A cubic function is a polynomial function of degree three, and it can be expressed in the form \( y = ax^3 + bx^2 + cx + d \). Each of the coefficients \( a, b, c, \) and \( d \) are constants, and \( a eq 0 \). In this exercise, we have the function \( y = x^3 - 2x^2 - x + 2 \). This function's graph has distinct properties that are crucial for graph sketching.

• Intercepts: Find the y-intercept by setting \( x = 0 \), resulting in \( y = 2 \). For x-intercepts, solve the equation \( x^3 - 2x^2 - x + 2 = 0 \).
• Behavior at Extremes: As \( x \to \pm \infty \), the cubic function behaves similarly to \( y = x^3 \), demonstrating that the graph increases without bound at both extremes.
• Critical Points: To identify turning points, compute the derivative \( y' = 3x^2 - 4x - 1 \), and set it to zero to find values where the direction of the curve changes.

A cubic graph typically exhibits a serpentine shape, potentially intersecting the x-axis up to three times, depending on the roots of the equation.

Quadratic functions are polynomial functions of degree two and have the general form \( y = ax^2 + bx + c \). For this exercise, the quadratic is \( y = -x^2 + 5x + 2 \). Quadratics form parabolas that can open upwards or downwards depending on the sign of \( a \).

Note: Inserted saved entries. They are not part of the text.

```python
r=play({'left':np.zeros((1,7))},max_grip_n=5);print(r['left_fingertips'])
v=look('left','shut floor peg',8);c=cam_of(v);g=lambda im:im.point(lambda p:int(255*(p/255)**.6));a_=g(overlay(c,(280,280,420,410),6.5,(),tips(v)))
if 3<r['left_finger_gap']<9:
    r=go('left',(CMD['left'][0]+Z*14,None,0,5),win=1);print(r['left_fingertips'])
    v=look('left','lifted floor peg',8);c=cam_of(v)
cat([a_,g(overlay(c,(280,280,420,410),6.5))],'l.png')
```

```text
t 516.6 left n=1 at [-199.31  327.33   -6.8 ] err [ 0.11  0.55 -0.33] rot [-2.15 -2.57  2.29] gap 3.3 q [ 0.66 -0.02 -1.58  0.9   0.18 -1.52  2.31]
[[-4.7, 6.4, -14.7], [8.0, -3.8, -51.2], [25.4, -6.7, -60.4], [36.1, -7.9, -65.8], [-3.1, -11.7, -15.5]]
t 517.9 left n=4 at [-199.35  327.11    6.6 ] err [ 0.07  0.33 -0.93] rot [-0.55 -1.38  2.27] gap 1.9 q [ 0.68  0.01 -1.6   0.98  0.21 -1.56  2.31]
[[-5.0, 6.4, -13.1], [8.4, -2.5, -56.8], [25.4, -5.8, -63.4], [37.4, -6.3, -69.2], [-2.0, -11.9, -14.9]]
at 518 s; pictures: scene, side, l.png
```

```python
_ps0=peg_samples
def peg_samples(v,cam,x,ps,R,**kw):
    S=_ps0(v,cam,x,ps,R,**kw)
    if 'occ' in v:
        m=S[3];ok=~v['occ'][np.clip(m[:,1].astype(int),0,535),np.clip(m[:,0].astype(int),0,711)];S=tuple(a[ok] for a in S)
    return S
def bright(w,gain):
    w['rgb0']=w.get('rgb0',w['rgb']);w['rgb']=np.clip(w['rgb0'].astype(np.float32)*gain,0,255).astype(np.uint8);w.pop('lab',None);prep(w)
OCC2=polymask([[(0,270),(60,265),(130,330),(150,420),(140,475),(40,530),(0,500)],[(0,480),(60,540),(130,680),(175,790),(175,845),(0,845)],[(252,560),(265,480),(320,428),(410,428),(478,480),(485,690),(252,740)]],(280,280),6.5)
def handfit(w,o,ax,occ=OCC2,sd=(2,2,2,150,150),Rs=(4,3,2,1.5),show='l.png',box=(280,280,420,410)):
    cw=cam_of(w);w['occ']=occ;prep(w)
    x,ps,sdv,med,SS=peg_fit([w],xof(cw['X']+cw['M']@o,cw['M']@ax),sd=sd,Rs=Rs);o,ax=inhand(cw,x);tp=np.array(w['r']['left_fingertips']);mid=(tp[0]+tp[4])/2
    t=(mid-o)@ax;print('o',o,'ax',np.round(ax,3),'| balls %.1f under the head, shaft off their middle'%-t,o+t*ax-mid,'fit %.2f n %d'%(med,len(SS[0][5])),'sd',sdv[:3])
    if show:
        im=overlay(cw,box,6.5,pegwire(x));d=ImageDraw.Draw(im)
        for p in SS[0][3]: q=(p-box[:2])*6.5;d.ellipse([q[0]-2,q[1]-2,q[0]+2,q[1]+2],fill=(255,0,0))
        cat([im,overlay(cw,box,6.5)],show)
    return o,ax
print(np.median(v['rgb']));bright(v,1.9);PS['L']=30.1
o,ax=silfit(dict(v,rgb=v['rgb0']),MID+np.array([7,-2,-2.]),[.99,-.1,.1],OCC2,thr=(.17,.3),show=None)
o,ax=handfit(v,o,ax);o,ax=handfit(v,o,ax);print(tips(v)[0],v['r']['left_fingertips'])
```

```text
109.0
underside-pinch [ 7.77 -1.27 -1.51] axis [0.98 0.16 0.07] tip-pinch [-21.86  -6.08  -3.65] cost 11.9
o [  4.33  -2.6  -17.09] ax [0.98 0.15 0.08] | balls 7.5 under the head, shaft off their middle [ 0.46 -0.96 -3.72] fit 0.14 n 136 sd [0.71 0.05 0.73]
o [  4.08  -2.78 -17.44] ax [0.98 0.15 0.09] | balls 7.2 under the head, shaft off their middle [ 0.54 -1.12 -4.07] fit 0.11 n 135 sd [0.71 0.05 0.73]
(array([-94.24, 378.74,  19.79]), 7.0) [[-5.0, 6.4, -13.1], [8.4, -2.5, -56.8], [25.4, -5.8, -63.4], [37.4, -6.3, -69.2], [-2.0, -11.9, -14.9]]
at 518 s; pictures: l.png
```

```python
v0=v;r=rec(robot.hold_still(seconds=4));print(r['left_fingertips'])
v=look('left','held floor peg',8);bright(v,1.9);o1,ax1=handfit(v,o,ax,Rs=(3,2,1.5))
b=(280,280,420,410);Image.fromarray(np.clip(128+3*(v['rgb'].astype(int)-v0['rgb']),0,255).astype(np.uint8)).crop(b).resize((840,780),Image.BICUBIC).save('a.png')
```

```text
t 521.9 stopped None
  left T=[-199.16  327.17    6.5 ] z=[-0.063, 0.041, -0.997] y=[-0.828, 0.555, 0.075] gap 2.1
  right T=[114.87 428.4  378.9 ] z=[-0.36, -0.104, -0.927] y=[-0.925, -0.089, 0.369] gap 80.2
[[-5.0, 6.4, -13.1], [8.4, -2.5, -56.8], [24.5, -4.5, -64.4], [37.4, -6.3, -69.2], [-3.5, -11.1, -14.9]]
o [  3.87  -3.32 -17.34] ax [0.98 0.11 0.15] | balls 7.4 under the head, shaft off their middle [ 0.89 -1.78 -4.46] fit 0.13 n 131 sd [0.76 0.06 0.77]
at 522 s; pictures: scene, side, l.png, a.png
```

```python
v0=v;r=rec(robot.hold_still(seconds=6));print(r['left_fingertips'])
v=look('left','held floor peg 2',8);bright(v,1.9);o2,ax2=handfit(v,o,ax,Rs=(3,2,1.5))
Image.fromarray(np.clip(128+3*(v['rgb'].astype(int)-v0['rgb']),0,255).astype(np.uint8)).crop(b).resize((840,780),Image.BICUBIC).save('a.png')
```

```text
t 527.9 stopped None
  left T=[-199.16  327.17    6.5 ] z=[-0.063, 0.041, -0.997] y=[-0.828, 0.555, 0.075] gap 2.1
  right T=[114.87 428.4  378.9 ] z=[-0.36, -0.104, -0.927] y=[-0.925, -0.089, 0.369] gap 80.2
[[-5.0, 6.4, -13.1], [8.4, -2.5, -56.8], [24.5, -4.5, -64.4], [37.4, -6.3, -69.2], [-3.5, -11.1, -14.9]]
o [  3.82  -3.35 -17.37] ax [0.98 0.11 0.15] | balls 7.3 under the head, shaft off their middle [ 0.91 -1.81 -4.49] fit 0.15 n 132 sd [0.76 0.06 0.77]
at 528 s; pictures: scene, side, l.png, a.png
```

• Intercepts: The y-intercept for this function is \( y = 2 \) when \( x = 0 \). X-intercepts are found by setting \( y = 0 \), solving the quadratic \( -x^2 + 5x + 2 = 0 \).
• Vertex: The vertex is the highest or lowest point of the parabola, calculated as \( x = -\frac{b}{2a} \). For our equation, this is \( x = 2.5 \).

This function forms a downward-opening parabola, indicating that the vertex is a maximum point. The behavior of the graph is guided by these characteristics.

Intersection points are locations on the graph where two functions have the same value of \( y \) for the same \( x \). In simple terms, they are where the graphs overlap. Finding these points involves setting the two function equations equal to each other and solving for \( x \).
To determine the intersection of \( y = x^3 - 2x^2 - x + 2 \) and \( y = -x^2 + 5x + 2 \), set the equations equal: \( x^3 - 2x^2 - x + 2 = -x^2 + 5x + 2 \). Simplifying gives \( x^3 - x^2 - 6x = 0 \).

• Factor and solve \( x(x^2 - x - 6) = 0 \).
• Solutions are \( x = 0 \), \( x = 3 \), or \( x = -2 \).

Substituting these \( x \)-values into either original equation yields the corresponding y-values, thus giving the intersection points: \((0, 2)\), \((3, 8)\), \((-2, -12)\). These points are crucial as they represent the values where both graphs meet.

Graph sketching involves plotting a function on a set of axes to visualize its behavior. For polynomial functions, like cubic and quadratic, understanding the traits like intercepts, critical points, and general shape assists in drawing accurate graphs. Graph sketching is a powerful tool that can reveal intersections and the overall flow of the functions.

• Identify intercepts and plot them on the axes. They provide preliminary points to begin sketching.
• Determine the direction and shape related to the leading term (for cubic, it can be serpentine; for quadratic, a parabola).
• Use turning points and vertex information to guide the pathway of the curve.

Ensure the essential features, such as correct steepness and orientation, match the functions' expectations. By sketching, the intersection points visually become evident, supporting both qualitative understanding and quantitative analysis of solutions.